Run $KZG.\hspace{1mm}Setup(1^{\lambda},d)$ as following:

If the computation be done in $\mathbb{F}$ of order $p=181$, a generator of $\mathbb{F}$ is $g=2$.

$KZG.Setup(1^{\lambda},6)=(ck,vk)=(\{g\tau^i\}_{i=0}^5,g\tau)$ that for secret element $\tau=119$ and generator $g=2$ outputs $ck=\{g\tau^i\}_{i=0}^5=(2, 57, 86, 98, 78, 51)$ and $vk=57$.

$KZG.Setup(1^{\lambda},4)=(ck,vk)=(\{g\tau^i\}_{i=0}^3,g\tau)$ that for secret element $\tau=119$ and generator $g=2$ outputs $ck=\{g\tau^i\}_{i=0}^3=(2,57,86,98)$ and $vk=57$.

$KZG.Setup(1^{\lambda},7)=(ck,vk)=(\{g\tau^i\}_{i=0}^6,g\tau)$ that for secret element $\tau=119$ and generator $g=2$ outputs $ck=\{g\tau^i\}_{i=0}^6=(2,57,86,98,78,51,96)$ and $vk=57$.

$KZG.Setup(1^{\lambda},8)=(ck,vk)=(\{g\tau^i\}_{i=0}^7,g\tau)$ that for secret element $\tau=119$ and generator $g=2$ outputs $ck=\{g\tau^i\}_{i=0}^7=(2,57,86,98,78,51,96,21)$ and $vk=57$.

$KZG.Setup(1^{\lambda},11)=(ck,vk)=(\{g\tau^i\}_{i=0}^{10},g\tau)$ that for secret element $\tau=119$ and generator $g=2$ outputs $ck=\{g\tau^i\}_{i=0}^{10}=(2,57,86,98,78,51,96,21,146,179,124)$ and $vk=57$.

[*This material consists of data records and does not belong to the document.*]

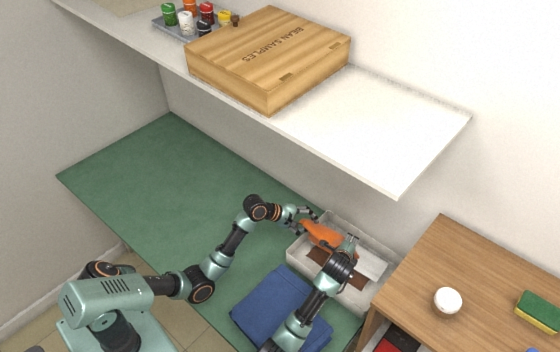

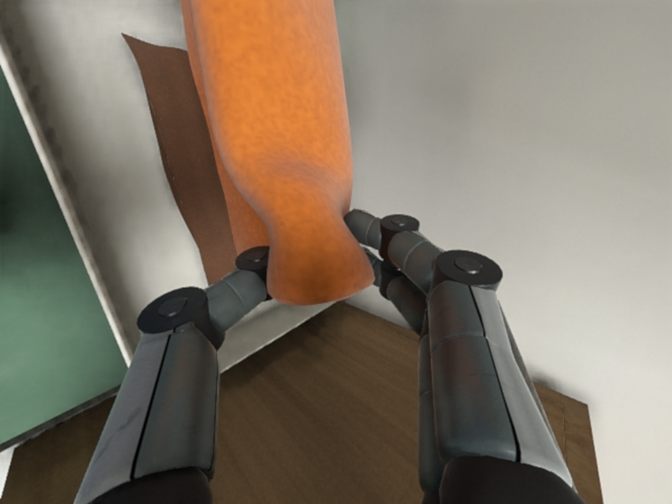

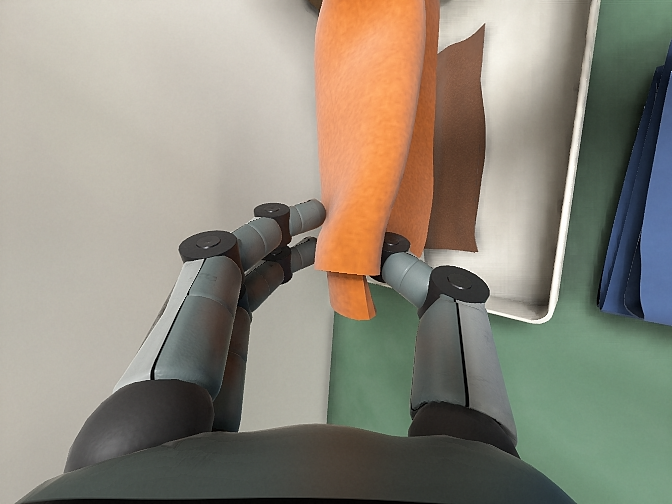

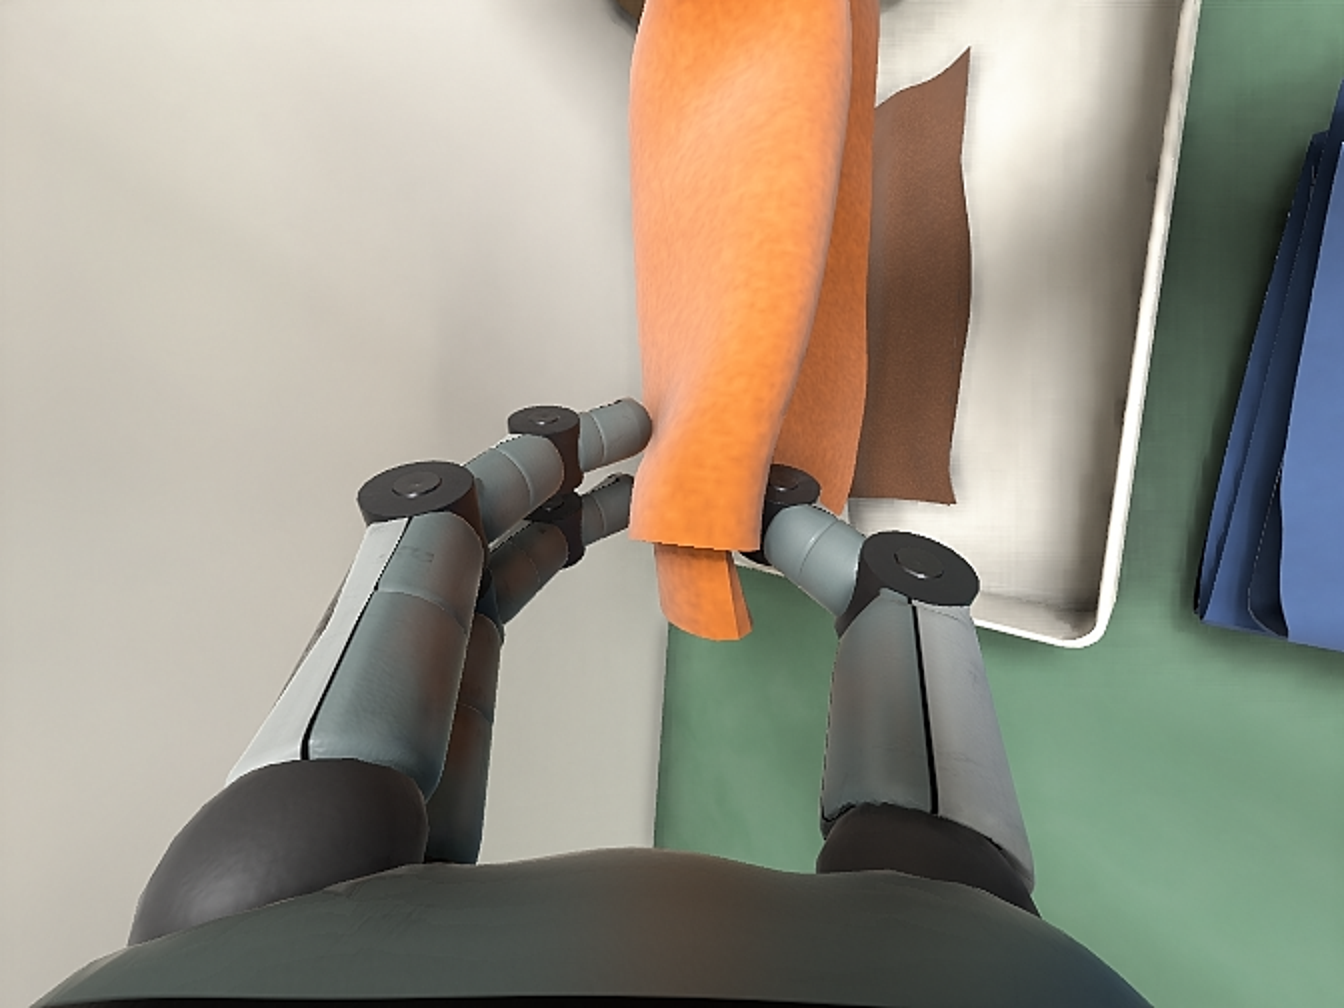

$KZG.Setup(1^{\lambda},6)=(ck,vk)=(\{g\tau^i\}_{i=0}^5,g\tau)$ that for secret element $\tau=119$ and generator $g=2$ outputs $ck=\{g\tau^i\}_{i=0}^5=(2,57,86,98,78,51)$ and $vk=57$.

$KZG.Setup(1^{\lambda},30)=(ck,vk)=(\{g\tau^i\}_{i=0}^{29},g\tau)$ that for secret element $\tau=119$ and generator $g=2$ outputs $ck=\{g\tau^i\}_{i=0}^{29}=(2, 57, 86, 98, 78, 51, 96, 21, 146, 179, 124, 95, 83, 103, 130, 85, 160, 35 ,$ $2, 57, 86, 98, 78, 51, 96, 21, 146, 179, 124, 95)$ and $vk=57$.